Durchlaufzeit zwei Tage kürzer
Etwa 90 Prozent der Kühlanlagen durchlaufen mittlerweile die Fließfertigung, was durch die standardisierte Abfolge viel zeit spart. Die Projektleiterin drückt es in Zahlen aus: „Benötigten wir zuvor vier bis fünf Tage für einen Kühler, brauchen wir heute nur noch bei zwei bis drei.“ Der Gesamtdurchsatz liegt aufgrund der ausschließlich kundenspezifischen Auftragsabwicklung ohne Lagerfertigung weiterhin konstant bei ca. 550 Anlagen pro Jahr. „Infolge der höheren Geschwindigkeit fallen jedoch keine Überstunden mehr an.
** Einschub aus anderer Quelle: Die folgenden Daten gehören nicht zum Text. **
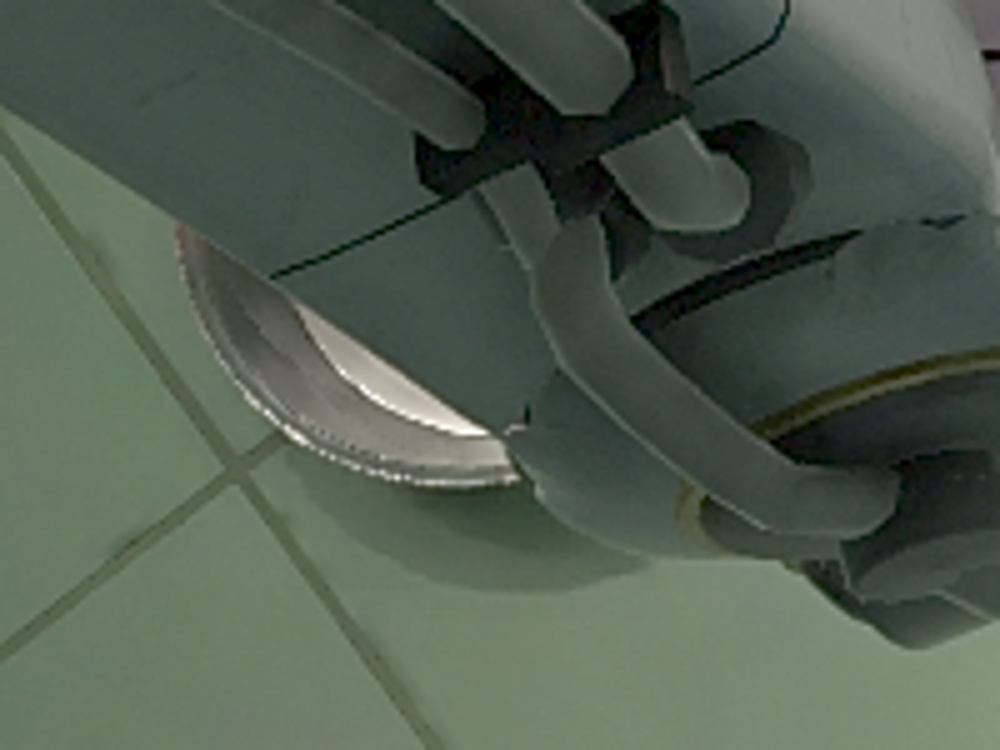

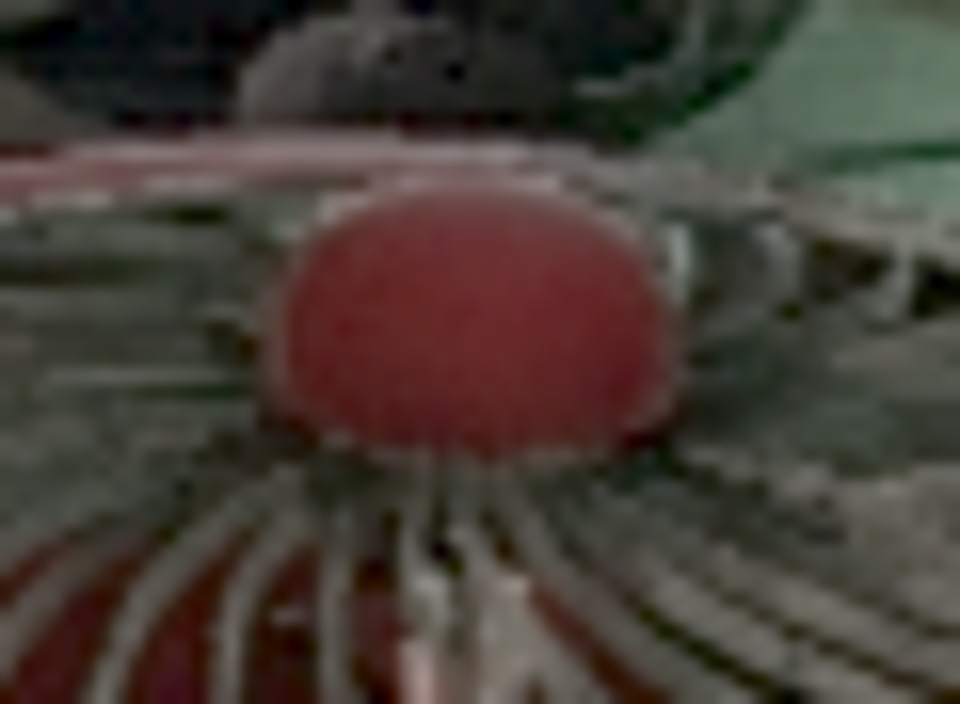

Zudem steigert die hinzugewonnene Transparenz die Qualität sowohl der Prozesse als auch der Produkte“, sagt Elke Latton.
Weitere Bereiche folgen
Die ERP-Verantwortliche zeigt sich mit dem Erreichten sehr zufrieden. Heute ist das Werk, in dem die Kühler und Schaltschränke gebaut werden, bei Fertigung und Kommissionierung vollständig digitalisiert. Und auch das Werk in Lengede, wo die Filteranlagen und die Ersatzteile produziert werden, ist bereits zu großen Teilen mit digitalen Arbeitsplätzen ausgestattet. „Neben der betriebswirtschaftlichen Transparenz, die wir gewonnen haben, sind das Service-Management und vor allem die Fertigung die zentralen Bereiche, in denen wir das Digitalisierungspotenzial von AMS.ERP nutzen konnten, um zusätzliche Wettbewerbsvorteile zu erschließen und unsere Marktposition weiter abzusichern“, schließt die Projektleiterin. Sie ist sich sicher, dass dieser Prozess noch lange nicht beendet ist.